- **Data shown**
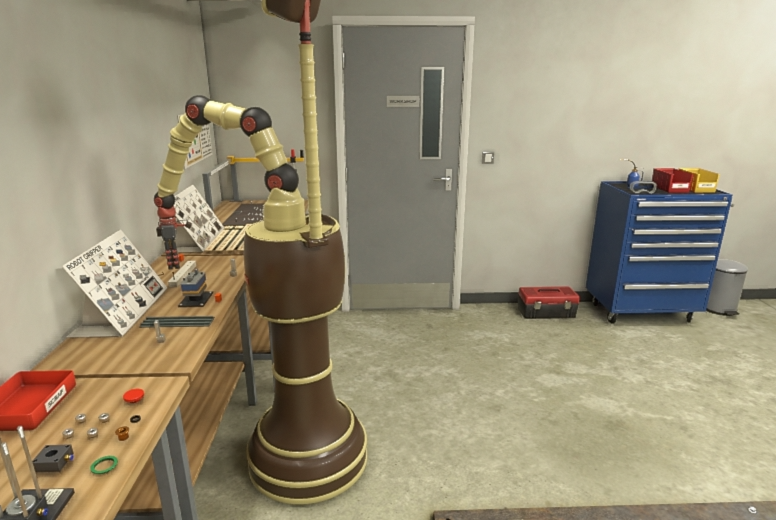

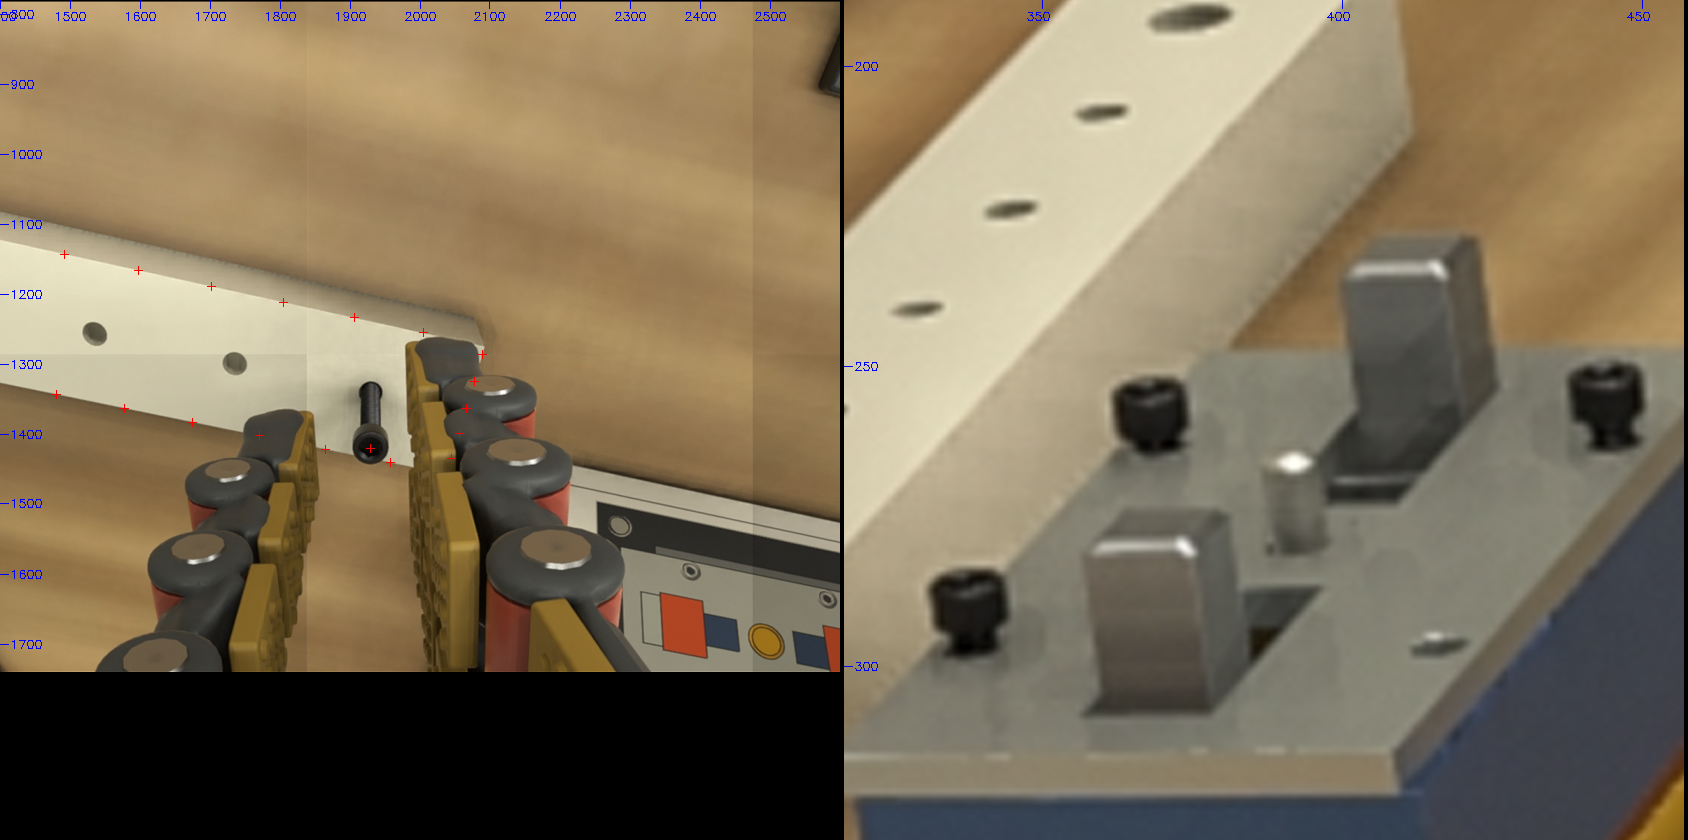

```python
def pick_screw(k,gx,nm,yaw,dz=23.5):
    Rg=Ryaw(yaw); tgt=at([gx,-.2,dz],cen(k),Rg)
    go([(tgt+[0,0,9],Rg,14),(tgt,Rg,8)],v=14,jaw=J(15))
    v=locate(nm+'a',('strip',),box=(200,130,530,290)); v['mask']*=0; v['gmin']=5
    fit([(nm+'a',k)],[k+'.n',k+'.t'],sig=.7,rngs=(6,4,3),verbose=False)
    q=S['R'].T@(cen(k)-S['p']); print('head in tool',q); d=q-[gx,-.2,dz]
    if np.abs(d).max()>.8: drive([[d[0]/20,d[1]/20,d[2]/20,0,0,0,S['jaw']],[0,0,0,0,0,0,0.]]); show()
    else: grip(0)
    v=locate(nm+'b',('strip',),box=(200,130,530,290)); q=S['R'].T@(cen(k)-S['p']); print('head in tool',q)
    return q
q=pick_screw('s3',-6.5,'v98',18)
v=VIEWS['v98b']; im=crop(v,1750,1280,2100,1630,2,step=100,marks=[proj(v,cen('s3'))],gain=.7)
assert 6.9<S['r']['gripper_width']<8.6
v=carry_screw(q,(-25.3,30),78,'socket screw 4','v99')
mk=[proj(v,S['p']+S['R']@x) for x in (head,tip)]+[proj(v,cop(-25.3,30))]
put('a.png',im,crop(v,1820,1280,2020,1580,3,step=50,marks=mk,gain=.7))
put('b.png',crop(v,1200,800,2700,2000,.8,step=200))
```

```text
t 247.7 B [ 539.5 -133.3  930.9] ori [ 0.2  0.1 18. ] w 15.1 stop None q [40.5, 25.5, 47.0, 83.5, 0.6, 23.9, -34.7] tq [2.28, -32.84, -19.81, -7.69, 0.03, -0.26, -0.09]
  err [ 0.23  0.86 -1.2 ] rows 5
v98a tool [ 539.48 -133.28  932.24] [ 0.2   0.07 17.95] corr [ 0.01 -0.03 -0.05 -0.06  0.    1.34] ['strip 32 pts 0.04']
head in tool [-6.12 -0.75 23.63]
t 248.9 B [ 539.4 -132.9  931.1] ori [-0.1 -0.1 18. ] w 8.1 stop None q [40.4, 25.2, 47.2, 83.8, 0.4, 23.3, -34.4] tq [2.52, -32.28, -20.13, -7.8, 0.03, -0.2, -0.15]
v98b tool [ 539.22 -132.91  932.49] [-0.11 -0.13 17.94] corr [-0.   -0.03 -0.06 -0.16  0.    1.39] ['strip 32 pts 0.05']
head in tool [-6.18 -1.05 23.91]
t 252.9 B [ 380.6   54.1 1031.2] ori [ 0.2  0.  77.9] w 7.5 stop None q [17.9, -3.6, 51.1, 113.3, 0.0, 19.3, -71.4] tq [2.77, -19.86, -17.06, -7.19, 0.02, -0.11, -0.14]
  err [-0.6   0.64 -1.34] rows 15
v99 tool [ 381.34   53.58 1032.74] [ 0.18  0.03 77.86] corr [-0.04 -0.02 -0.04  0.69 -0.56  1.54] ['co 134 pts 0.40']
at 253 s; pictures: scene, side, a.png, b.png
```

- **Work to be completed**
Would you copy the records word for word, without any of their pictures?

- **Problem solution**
```python
def pick_screw(k,gx,nm,yaw,dz=23.5):
    Rg=Ryaw(yaw); tgt=at([gx,-.2,dz],cen(k),Rg)
    go([(tgt+[0,0,9],Rg,14),(tgt,Rg,8)],v=14,jaw=J(15))
    v=locate(nm+'a',('strip',),box=(200,130,530,290)); v['mask']*=0; v['gmin']=5
    fit([(nm+'a',k)],[k+'.n',k+'.t'],sig=.7,rngs=(6,4,3),verbose=False)
    q=S['R'].T@(cen(k)-S['p']); print('head in tool',q); d=q-[gx,-.2,dz]
    if np.abs(d).max()>.8: drive([[d[0]/20,d[1]/20,d[2]/20,0,0,0,S['jaw']],[0,0,0,0,0,0,0.]]); show()
    else: grip(0)
    v=locate(nm+'b',('strip',),box=(200,130,530,290)); q=S['R'].T@(cen(k)-S['p']); print('head in tool',q)
    return q
q=pick_screw('s3',-6.5,'v98',18)
v=VIEWS['v98b']; im=crop(v,1750,1280,2100,1630,2,step=100,marks=[proj(v,cen('s3'))],gain=.7)
assert 6.9<S['r']['gripper_width']<8.6
v=carry_screw(q,(-25.3,30),78,'socket screw 4','v99')
mk=[proj(v,S['p']+S['R']@x) for x in (head,tip)]+[proj(v,cop(-25.3,30))]
put('a.png',im,crop(v,1820,1280,2020,1580,3,step=50,marks=mk,gain=.7))
put('b.png',crop(v,1200,800,2700,2000,.8,step=200))
```

```text
t 247.7 B [ 539.5 -133.3  930.9] ori [ 0.2  0.1 18. ] w 15.1 stop None q [40.5, 25.5, 47.0, 83.5, 0.6, 23.9, -34.7] tq [2.28, -32.84, -19.81, -7.69, 0.03, -0.26, -0.09]
  err [ 0.23  0.86 -1.2 ] rows 5
v98a tool [ 539.48 -133.28  932.24] [ 0.2   0.07 17.95] corr [ 0.01 -0.03 -0.05 -0.06  0.    1.34] ['strip 32 pts 0.04']
head in tool [-6.12 -0.75 23.63]
t 248.9 B [ 539.4 -132.9  931.1] ori [-0.1 -0.1 18. ] w 8.1 stop None q [40.4, 25.2, 47.2, 83.8, 0.4, 23.3, -34.4] tq [2.52, -32.28, -20.13, -7.8, 0.03, -0.2, -0.15]
v98b tool [ 539.22 -132.91  932.49] [-0.11 -0.13 17.94] corr [-0.   -0.03 -0.06 -0.16  0.    1.39] ['strip 32 pts 0.05']
head in tool [-6.18 -1.05 23.91]
t 252.9 B [ 380.6   54.1 1031.2] ori [ 0.2  0.  77.9] w 7.5 stop None q [17.9, -3.6, 51.1, 113.3, 0.0, 19.3, -71.4] tq [2.77, -19.86, -17.06, -7.19, 0.02, -0.11, -0.14]
  err [-0.6   0.64 -1.34] rows 15
v99 tool [ 381.34   53.58 1032.74] [ 0.18  0.03 77.86] corr [-0.04 -0.02 -0.04  0.69 -0.56  1.54] ['co 134 pts 0.40']
at 253 s; pictures: scene, side, a.png, b.png
```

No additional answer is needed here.